The article also named a few politicians, including Brazilian lawmaker Eduardo Bolsonaro, for
continuing to associate the virus with China, calling the behavior "irresponsible" and saying it
"needs to stop."
"Many leaders want to listen to and act on expert scientific advice to deal with this pandemic and
save lives," Nature wrote, adding "the advice is clear: we must all do everything we can to avoid
and reduce stigma; not associate COVID-19 with particular groups of people or places; and
emphasize that viruses do not discriminate – we are all at risk."
The apology by Nature showed its pragmatic and scientific spirit, Li Haidong, a professor at the
Institute of International Relations of the China Foreign Affairs University, told the Global Times
on Thursday.
"The journal showed its professionalism in dealing with controversy stemming from the
outbreak," he said, adding that it has set an example in scientific circles and even political circles
on the attitude to be adopted when discussing scientific topics, which shows respect for evidence,
and for being honest and objective, rather than politicizing the matter.

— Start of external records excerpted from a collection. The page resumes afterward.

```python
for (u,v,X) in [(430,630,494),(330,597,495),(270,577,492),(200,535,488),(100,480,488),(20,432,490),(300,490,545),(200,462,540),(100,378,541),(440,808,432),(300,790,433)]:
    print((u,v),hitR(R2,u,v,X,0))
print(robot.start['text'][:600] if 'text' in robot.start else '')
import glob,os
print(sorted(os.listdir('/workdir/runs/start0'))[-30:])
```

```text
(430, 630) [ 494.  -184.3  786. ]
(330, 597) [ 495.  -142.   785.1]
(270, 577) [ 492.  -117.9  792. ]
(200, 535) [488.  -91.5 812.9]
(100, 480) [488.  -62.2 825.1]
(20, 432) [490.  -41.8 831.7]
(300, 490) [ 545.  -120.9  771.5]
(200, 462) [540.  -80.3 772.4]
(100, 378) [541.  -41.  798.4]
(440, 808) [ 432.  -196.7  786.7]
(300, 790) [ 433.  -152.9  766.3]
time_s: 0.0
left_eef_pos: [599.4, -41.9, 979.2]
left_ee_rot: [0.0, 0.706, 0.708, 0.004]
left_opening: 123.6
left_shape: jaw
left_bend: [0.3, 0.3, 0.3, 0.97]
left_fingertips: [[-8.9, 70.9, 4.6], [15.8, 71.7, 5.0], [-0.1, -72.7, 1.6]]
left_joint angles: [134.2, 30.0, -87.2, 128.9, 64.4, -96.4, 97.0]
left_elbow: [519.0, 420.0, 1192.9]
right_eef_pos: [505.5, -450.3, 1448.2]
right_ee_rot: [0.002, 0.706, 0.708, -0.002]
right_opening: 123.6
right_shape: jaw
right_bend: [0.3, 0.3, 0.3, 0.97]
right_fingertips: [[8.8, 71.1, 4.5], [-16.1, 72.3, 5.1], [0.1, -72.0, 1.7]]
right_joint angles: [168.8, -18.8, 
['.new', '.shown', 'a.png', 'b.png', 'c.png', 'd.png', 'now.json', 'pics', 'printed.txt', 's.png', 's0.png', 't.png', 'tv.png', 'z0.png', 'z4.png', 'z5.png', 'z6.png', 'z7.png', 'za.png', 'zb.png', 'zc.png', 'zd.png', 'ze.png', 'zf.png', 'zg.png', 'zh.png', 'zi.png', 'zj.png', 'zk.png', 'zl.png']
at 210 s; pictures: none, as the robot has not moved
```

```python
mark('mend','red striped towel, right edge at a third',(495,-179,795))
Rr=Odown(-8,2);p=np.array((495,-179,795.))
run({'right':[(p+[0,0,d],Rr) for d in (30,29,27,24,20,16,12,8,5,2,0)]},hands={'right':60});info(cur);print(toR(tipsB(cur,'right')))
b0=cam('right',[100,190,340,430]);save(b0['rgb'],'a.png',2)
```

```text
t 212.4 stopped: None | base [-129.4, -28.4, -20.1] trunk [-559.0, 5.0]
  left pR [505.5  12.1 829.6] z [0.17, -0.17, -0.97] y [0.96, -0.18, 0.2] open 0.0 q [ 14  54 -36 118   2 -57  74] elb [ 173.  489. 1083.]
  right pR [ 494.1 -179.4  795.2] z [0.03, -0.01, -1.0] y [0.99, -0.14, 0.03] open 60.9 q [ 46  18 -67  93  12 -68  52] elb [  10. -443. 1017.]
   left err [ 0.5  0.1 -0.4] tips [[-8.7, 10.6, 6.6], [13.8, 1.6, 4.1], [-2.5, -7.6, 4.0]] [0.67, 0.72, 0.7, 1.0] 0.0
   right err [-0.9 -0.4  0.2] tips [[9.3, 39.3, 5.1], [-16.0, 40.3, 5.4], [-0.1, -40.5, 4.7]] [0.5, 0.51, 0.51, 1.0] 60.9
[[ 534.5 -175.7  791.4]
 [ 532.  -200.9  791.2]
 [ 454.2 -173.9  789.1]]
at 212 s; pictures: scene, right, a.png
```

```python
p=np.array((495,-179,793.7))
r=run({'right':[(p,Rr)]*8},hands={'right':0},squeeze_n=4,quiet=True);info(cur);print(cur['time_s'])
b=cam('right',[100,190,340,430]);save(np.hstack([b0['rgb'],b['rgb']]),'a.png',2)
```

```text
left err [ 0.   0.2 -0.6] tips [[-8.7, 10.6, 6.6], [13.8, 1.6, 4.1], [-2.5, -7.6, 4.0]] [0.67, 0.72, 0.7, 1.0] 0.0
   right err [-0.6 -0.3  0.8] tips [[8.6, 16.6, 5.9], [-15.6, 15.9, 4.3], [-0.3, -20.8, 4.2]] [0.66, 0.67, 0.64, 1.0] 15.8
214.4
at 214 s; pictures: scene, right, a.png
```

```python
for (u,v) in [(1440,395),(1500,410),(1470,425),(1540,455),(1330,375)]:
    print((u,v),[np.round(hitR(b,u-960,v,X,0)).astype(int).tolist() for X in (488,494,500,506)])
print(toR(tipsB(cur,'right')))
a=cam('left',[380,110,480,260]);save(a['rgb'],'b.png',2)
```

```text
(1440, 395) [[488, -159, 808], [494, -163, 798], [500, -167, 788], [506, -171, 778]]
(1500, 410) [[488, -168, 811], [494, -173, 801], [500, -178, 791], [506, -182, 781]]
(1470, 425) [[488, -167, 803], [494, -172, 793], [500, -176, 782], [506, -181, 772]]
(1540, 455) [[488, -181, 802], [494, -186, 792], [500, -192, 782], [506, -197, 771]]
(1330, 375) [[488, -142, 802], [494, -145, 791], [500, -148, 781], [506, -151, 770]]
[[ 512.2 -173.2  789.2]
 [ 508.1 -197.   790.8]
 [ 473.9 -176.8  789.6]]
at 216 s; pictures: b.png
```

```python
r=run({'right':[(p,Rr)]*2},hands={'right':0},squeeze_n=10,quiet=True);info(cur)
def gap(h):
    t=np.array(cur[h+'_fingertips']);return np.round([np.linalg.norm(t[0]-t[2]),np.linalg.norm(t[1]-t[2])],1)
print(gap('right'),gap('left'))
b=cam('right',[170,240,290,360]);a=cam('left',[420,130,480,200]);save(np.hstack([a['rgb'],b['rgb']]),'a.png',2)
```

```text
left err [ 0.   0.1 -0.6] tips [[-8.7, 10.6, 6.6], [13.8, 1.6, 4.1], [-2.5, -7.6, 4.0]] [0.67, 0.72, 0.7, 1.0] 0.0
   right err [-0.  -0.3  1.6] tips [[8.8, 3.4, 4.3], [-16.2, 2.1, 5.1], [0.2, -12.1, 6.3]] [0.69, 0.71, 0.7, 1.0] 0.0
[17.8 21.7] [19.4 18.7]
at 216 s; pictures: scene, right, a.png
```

The apology will consolidate its authority and the weight of its words, Li noted.
Chinese netizens showed their support to Nature on social media platform Sina Weibo. One net
user said Nature is speaking in a manner respecting facts and proof. Another wrote that Nature
may have had no idea what to call the virus before it had an official name, and it may have failed
to notice the problem of linking a virus to a country, but a timely correction is worth encouraging.
Nature published an article "How quickly does the Wuhan virus spread?" on January 21, and
called it "the Chinese virus" in the article "China closes in on vaccine for deadly pig virus" on March 13.